Chinese tech firm Xiaomi’s founder and CEO Lei Jun revealed in an open letter today that the company has sold one million smartphones in the first 18 days of this month in India.
The first 50,0000 were sold between Oct 1 and Oct 3 during the country’s festive season, according to a report dated Oct 5 on tech-blog website Mashable Asia.
Xiaomi sold about 2.3 million smartphones in India during the first two quarters combined this year, according to the report.
Li Lei, a Xiaomi employee shared on his WeChat that it took five months for China’s once top smartphone vendor to sell its first one million units in India when it first tapped the new territory beyond its home market.

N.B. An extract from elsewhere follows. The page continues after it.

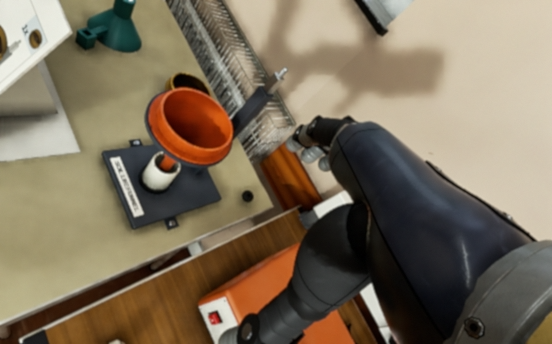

Lei Jun expressed special thanks in his bilingual open letter to FlipKart, Amazon and Snapdeal, their channel partners in India through which he would like to repeat Xiaomi’s overwhelming success in China. The company set a Guinness record of sales of 2.11 million smartphones in 12 hours on April 8, 2015.

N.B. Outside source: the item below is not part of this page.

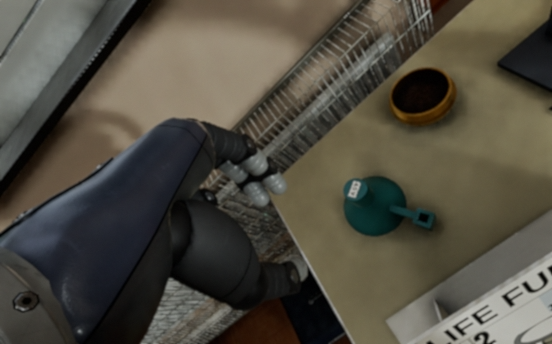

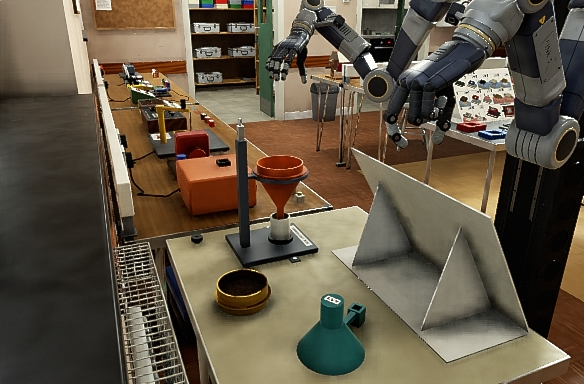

Lei has revealed that Xiaomi aimed to achieve the largest market share in India within three to five years but has not disclosed any sales target in the country.
Market research firm IDC’s data released on Sept 2 shows that in the second quarter of this year Samsung lead with a 28.5 percent market share in the top 30 cities of India, followed by Micromax with 11.9 percent and Xiaomi with 8.1 percent.
It has ascended to 8.4 percent in September, Lei highlighted in his open letter to all Xiaomi friends, also citing IDC data.
However, in the whole Indian market, which saw a total shipment of 275 million units in the second quarter, Xiaomi had not broken into the top five as Samsung took the largest share with 25.1 percent, followed by Micromax with 12.9 percent and Lenovo Group with 7.7 percent, according to IDC.
In April this year, Xiaomi invested $25 million in India’s Hungama Digital Media Entertainment, which boasts more than 8,000 movies in Hindi and other Indian regional languages on its platform and over 65 million monthly active users of its music, videos and movies.